Le philosophe dénonce ainsi l’instrumentalisation des personnes trans et de leurs vécus, en général au cinéma, et en particulier dans Emilia Pérez : « Nous avons une histoire, des histoires, qui n’ont pas été racontées et qui ne peuvent pas l’être par Audiard malgré son talent de cinéaste. » Glaad, association états-unienne de veille médiatique sur le traitement des sujets liés aux personnes LGBT+, affirme que ce film « est un retour en arrière pour les représentations trans » au cinéma.
Notre dossier sur la transidentité
Sur le site britannique PinkNews, la journaliste trans Amelia Hansford trouve Emilia Pérez « d’une absurdité médiocre, fallacieuse et nuisible ». « La transition de genre n’est pas une décision morale, et le fait de transitionner ne peut à lui seul vous absoudre de votre passé. Ce n’est ni une mort, ni une renaissance », souligne-t-elle au sujet de la trajectoire qu’offre le scénario à son héroïne principale. Héroïne qui, aux yeux de cette rédactrice, s’impose comme « un personnage trans psychopathe » de plus dans l’histoire du cinéma.

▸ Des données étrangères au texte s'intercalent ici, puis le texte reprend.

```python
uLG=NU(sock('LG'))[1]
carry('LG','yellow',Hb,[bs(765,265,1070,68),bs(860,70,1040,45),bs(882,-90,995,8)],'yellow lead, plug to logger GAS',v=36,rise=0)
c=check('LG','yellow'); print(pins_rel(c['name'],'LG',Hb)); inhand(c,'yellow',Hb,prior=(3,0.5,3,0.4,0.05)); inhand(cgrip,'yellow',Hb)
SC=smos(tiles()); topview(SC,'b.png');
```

Une incidence dans la course aux Oscars ?
L’actrice Karla Sofía Gascón, elle-même trans, explique à longueur d’interviews avoir aidé Jacques Audiard à peaufiner certains points du scénario. « L’expérience trans n’est pas la même pour tout le monde : mon expérience trans est différente de celle des autres », déclare-t-elle dans les pages de Vanity Fair. Plus véhémente, elle lâche aussi aux détracteurs : « Si vous ne l’aimez pas, allez faire votre propre film. Allez créer la représentation que vous voulez voir. »
Les reproches formulés à l’encontre d’Emilia Pérez, et leur médiatisation, peuvent avoir des conséquences sur la campagne du film pour les Oscars. Il y a de fortes chances pour qu’il décroche des nominations dans plusieurs catégories – y compris dans celle du meilleur long métrage non anglophone où il pourrait représenter la France. Le suspense sera levé sur ce point le 17 janvier. Ensuite, ce sera aux membres de l’Académie de voter et certains seront peut-être influencés par le bad buzz. Une chose est sûre : si, le 3 mars, Emilia Pérez repart de la cérémonie des statuettes plein les bras, tout le monde n’aura pas le cœur à s’en réjouir.